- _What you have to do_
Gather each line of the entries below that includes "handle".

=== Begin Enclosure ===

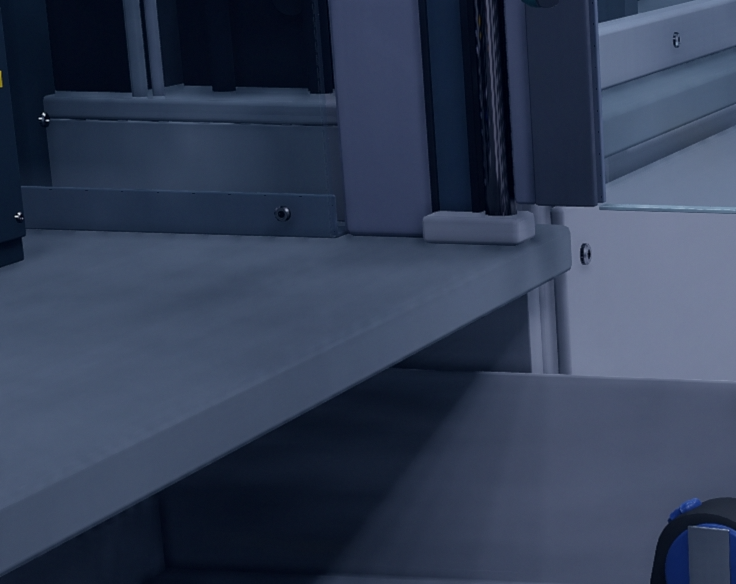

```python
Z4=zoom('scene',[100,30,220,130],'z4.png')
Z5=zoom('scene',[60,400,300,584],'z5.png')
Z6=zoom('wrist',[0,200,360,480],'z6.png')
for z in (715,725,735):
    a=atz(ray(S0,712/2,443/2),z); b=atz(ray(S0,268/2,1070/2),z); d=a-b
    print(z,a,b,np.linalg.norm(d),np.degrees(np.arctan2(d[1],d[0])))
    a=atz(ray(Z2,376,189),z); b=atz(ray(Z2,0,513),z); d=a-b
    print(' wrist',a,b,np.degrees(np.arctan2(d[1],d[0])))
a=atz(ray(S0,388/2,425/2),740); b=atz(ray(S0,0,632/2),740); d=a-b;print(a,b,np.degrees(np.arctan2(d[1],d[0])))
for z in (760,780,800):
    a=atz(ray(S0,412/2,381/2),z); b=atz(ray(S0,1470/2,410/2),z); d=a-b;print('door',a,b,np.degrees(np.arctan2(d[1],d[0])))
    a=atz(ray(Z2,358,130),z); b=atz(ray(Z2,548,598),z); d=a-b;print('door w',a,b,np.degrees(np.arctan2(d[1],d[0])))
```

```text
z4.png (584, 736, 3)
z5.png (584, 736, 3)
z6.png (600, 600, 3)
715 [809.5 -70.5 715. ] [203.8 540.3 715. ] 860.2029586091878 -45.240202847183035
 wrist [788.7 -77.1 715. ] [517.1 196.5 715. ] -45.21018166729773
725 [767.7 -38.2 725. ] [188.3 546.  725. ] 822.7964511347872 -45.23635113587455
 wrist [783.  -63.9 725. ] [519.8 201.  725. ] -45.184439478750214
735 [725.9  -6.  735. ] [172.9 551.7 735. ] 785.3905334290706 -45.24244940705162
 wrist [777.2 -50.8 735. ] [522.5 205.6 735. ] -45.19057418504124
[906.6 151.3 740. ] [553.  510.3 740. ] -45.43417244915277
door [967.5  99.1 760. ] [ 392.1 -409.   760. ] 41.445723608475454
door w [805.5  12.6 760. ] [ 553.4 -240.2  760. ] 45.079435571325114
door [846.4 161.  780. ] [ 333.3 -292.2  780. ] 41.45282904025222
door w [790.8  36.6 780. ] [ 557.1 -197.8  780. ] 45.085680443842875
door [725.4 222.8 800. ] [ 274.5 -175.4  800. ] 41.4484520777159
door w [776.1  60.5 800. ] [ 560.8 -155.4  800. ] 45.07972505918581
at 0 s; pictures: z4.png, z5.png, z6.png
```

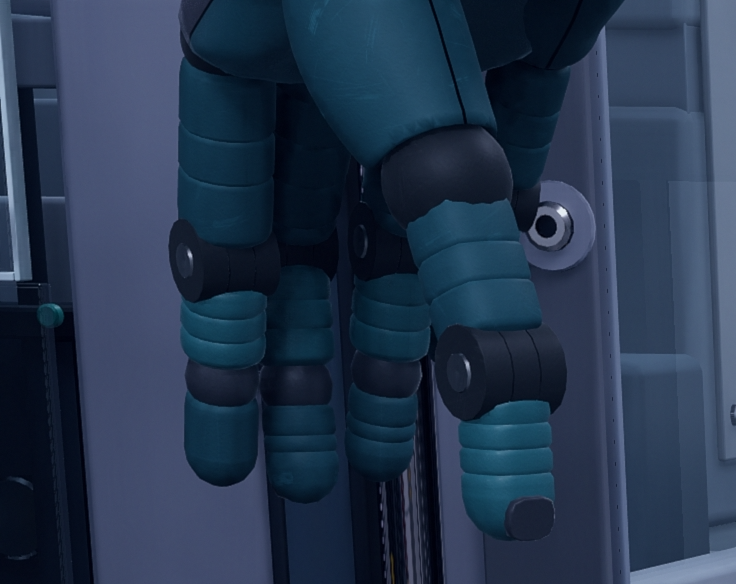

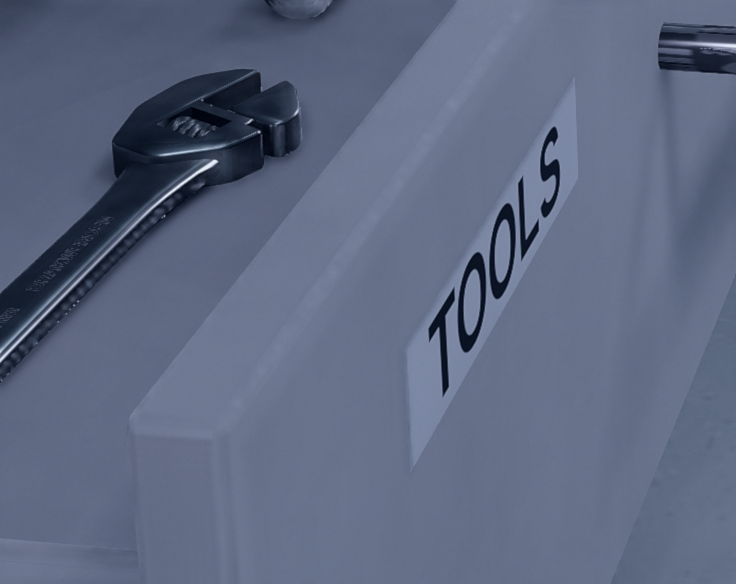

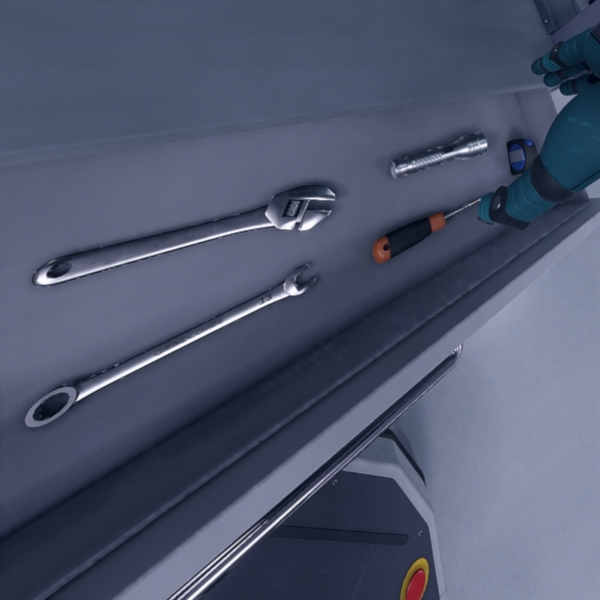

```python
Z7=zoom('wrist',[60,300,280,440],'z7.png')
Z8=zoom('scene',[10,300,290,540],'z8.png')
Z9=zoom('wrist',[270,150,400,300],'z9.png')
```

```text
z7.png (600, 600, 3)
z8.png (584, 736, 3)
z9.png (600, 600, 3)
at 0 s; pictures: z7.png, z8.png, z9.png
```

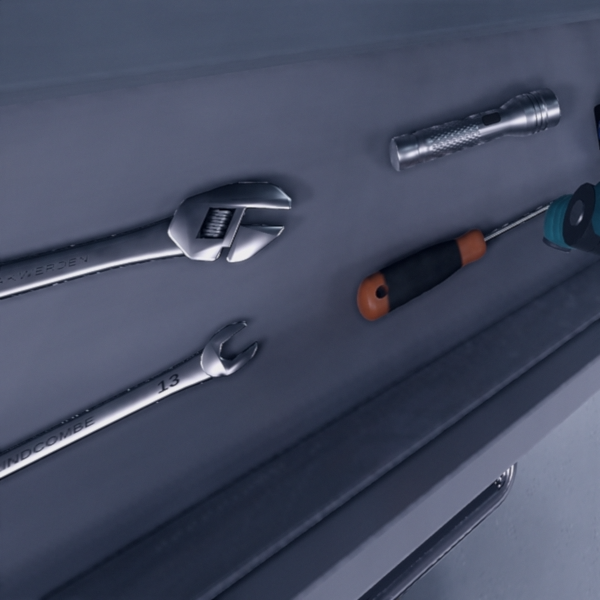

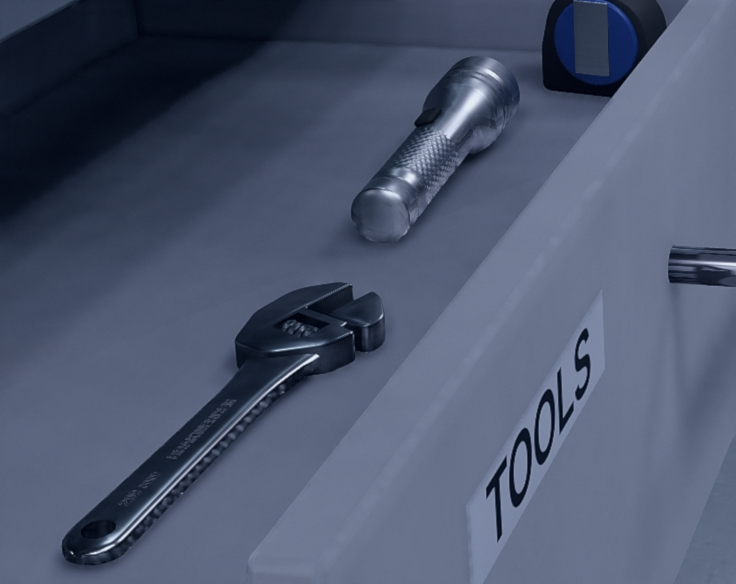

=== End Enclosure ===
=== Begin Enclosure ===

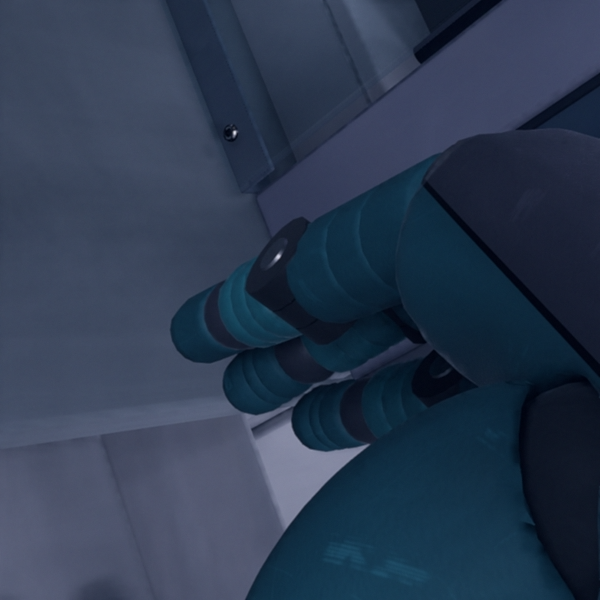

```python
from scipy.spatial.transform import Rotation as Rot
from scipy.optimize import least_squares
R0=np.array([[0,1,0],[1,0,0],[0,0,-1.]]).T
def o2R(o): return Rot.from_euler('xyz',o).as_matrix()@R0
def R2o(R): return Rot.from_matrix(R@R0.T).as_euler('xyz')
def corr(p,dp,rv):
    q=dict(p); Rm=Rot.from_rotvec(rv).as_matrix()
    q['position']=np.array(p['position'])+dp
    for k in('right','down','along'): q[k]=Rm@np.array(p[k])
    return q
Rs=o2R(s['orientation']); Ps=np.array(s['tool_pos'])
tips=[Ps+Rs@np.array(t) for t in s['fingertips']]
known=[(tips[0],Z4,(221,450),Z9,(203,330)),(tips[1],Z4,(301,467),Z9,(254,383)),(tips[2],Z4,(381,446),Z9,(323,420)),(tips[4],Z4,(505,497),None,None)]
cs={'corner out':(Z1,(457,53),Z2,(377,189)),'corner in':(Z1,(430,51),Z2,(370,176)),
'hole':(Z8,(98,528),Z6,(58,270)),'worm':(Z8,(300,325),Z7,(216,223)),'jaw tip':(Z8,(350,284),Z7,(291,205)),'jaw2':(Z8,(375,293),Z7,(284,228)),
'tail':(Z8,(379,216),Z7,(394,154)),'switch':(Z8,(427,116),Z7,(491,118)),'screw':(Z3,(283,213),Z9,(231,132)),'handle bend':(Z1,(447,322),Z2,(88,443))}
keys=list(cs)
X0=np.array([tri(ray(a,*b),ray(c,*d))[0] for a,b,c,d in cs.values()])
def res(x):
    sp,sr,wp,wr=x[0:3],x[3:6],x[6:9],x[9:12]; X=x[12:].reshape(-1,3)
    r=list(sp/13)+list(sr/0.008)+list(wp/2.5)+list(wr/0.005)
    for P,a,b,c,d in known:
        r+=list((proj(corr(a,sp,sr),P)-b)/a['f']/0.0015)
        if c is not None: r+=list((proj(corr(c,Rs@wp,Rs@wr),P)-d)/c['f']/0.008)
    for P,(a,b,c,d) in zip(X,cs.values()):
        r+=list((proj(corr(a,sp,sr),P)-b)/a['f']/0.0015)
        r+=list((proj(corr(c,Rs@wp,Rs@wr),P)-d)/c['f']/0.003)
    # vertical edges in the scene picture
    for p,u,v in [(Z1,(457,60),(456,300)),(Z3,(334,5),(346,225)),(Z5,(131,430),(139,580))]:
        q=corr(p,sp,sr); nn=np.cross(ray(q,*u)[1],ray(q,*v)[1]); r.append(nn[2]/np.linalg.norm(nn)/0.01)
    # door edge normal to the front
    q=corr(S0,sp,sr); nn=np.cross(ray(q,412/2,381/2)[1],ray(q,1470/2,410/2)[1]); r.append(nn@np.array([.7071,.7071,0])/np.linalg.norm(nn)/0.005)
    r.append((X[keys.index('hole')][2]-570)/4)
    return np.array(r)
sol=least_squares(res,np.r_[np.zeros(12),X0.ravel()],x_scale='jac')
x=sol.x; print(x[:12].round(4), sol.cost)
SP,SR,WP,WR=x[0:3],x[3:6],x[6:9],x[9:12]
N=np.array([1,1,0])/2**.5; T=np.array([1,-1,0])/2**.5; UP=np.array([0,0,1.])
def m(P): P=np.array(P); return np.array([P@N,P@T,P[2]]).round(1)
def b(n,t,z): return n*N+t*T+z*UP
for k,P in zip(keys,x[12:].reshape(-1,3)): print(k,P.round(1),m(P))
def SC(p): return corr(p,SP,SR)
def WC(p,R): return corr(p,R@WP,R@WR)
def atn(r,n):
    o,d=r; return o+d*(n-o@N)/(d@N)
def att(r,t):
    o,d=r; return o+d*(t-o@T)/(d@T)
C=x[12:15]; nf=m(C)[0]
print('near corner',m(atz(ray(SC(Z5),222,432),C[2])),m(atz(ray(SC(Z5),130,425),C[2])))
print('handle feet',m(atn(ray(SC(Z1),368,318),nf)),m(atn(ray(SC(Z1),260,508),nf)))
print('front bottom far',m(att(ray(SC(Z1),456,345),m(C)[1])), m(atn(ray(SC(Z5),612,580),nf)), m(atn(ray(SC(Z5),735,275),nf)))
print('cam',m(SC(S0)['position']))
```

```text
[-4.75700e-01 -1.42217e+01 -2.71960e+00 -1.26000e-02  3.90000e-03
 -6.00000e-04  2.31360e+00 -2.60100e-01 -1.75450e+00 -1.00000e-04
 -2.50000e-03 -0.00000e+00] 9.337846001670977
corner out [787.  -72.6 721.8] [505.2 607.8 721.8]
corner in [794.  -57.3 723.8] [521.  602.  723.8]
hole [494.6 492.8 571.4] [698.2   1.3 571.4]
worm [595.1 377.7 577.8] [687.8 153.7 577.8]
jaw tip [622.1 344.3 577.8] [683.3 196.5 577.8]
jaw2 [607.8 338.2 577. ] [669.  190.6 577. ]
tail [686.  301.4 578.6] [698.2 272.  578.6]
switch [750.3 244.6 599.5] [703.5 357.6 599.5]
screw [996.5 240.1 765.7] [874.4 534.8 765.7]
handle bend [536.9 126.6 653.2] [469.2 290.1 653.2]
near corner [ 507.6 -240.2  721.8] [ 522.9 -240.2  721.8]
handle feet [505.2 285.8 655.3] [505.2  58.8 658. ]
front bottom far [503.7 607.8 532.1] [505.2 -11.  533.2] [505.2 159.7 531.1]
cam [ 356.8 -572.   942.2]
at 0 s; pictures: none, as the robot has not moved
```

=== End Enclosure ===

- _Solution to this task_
'tail':(Z8,(379,216),Z7,(394,154)),'switch':(Z8,(427,116),Z7,(491,118)),'screw':(Z3,(283,213),Z9,(231,132)),'handle bend':(Z1,(447,322),Z2,(88,443))}
print('handle feet',m(atn(ray(SC(Z1),368,318),nf)),m(atn(ray(SC(Z1),260,508),nf)))
handle bend [536.9 126.6 653.2] [469.2 290.1 653.2]
handle feet [505.2 285.8 655.3] [505.2  58.8 658. ]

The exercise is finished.